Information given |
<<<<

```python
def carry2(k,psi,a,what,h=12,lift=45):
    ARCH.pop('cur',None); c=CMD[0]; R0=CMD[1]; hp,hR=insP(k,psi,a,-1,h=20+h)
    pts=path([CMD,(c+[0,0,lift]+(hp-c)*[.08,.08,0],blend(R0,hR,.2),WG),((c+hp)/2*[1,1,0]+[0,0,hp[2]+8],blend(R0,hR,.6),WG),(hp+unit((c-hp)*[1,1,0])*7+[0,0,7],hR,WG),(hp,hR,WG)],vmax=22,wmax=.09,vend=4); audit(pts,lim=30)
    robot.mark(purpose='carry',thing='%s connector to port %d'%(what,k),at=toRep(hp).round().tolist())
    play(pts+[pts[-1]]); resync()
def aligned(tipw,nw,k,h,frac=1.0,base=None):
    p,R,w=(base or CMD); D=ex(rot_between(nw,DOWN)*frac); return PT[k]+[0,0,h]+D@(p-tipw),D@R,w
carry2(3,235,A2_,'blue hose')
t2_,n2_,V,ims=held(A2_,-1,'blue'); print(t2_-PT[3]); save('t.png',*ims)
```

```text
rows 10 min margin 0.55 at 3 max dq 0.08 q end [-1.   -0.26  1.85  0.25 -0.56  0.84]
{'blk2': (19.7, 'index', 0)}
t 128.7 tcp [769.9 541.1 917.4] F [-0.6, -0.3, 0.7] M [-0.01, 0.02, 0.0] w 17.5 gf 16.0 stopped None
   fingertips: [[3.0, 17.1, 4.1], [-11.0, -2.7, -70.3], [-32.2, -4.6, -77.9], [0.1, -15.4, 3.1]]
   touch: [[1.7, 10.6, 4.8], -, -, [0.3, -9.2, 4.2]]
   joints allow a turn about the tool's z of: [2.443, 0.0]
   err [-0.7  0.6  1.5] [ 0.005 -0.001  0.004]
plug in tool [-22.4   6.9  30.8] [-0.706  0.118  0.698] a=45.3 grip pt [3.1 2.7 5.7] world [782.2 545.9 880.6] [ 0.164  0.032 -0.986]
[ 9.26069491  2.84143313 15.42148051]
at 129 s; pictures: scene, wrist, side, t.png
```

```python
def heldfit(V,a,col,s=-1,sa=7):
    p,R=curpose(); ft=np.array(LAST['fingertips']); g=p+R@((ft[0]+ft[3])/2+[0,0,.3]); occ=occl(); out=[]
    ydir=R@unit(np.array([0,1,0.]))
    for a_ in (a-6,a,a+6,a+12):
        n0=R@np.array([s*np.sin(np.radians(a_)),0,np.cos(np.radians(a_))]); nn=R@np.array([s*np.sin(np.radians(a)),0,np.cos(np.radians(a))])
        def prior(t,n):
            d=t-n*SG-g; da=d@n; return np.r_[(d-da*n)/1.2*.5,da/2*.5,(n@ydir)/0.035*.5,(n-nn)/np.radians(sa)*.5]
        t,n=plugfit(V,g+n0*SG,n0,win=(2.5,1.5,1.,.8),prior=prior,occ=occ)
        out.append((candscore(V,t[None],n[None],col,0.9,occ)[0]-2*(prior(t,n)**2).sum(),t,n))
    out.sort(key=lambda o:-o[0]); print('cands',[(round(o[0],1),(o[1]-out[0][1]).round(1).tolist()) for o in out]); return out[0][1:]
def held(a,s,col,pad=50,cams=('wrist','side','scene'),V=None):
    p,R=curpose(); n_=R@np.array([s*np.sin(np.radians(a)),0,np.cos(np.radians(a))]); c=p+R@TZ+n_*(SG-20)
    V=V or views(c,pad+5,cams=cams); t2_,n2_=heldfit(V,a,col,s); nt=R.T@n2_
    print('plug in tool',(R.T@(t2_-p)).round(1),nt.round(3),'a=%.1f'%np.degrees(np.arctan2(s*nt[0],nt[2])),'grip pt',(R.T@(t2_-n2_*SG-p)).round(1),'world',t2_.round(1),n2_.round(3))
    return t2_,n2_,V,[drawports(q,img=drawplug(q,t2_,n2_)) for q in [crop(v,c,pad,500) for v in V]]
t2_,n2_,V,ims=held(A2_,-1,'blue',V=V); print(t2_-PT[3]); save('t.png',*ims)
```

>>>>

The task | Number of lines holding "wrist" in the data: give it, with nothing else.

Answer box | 2